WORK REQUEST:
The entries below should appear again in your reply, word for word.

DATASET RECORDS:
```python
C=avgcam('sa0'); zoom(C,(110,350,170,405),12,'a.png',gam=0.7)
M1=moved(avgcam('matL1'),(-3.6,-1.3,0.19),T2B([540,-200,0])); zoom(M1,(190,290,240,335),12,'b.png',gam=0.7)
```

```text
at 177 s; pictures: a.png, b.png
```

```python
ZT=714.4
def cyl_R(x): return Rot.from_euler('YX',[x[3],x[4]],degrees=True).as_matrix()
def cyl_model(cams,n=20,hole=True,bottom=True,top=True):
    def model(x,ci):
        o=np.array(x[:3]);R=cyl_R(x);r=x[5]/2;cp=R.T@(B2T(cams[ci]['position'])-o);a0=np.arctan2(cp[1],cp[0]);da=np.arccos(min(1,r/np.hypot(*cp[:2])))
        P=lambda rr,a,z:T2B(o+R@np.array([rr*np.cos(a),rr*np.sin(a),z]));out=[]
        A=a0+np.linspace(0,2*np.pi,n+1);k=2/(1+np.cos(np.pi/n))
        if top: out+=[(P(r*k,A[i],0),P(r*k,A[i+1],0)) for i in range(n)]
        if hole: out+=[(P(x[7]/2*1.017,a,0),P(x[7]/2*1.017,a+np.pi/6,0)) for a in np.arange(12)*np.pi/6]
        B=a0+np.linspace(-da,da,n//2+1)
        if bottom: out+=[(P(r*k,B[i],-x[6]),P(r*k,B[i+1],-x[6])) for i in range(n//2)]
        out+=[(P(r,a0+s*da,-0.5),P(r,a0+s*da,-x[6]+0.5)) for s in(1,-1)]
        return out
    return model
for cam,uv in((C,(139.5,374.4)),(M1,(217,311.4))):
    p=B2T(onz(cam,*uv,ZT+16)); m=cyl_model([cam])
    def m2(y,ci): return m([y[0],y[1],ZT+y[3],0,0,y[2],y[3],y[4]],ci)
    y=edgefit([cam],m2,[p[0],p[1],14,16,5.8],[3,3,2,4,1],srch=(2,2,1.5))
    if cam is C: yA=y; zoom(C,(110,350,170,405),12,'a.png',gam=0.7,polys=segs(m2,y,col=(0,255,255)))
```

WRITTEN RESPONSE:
```python
C=avgcam('sa0'); zoom(C,(110,350,170,405),12,'a.png',gam=0.7)
M1=moved(avgcam('matL1'),(-3.6,-1.3,0.19),T2B([540,-200,0])); zoom(M1,(190,290,240,335),12,'b.png',gam=0.7)
```

```text
at 177 s; pictures: a.png, b.png
```

```python
ZT=714.4
def cyl_R(x): return Rot.from_euler('YX',[x[3],x[4]],degrees=True).as_matrix()
def cyl_model(cams,n=20,hole=True,bottom=True,top=True):
    def model(x,ci):
        o=np.array(x[:3]);R=cyl_R(x);r=x[5]/2;cp=R.T@(B2T(cams[ci]['position'])-o);a0=np.arctan2(cp[1],cp[0]);da=np.arccos(min(1,r/np.hypot(*cp[:2])))
        P=lambda rr,a,z:T2B(o+R@np.array([rr*np.cos(a),rr*np.sin(a),z]));out=[]
        A=a0+np.linspace(0,2*np.pi,n+1);k=2/(1+np.cos(np.pi/n))
        if top: out+=[(P(r*k,A[i],0),P(r*k,A[i+1],0)) for i in range(n)]
        if hole: out+=[(P(x[7]/2*1.017,a,0),P(x[7]/2*1.017,a+np.pi/6,0)) for a in np.arange(12)*np.pi/6]
        B=a0+np.linspace(-da,da,n//2+1)
        if bottom: out+=[(P(r*k,B[i],-x[6]),P(r*k,B[i+1],-x[6])) for i in range(n//2)]
        out+=[(P(r,a0+s*da,-0.5),P(r,a0+s*da,-x[6]+0.5)) for s in(1,-1)]
        return out
    return model
for cam,uv in((C,(139.5,374.4)),(M1,(217,311.4))):
    p=B2T(onz(cam,*uv,ZT+16)); m=cyl_model([cam])
    def m2(y,ci): return m([y[0],y[1],ZT+y[3],0,0,y[2],y[3],y[4]],ci)
    y=edgefit([cam],m2,[p[0],p[1],14,16,5.8],[3,3,2,4,1],srch=(2,2,1.5))
    if cam is C: yA=y; zoom(C,(110,350,170,405),12,'a.png',gam=0.7,polys=segs(m2,y,col=(0,255,255)))
```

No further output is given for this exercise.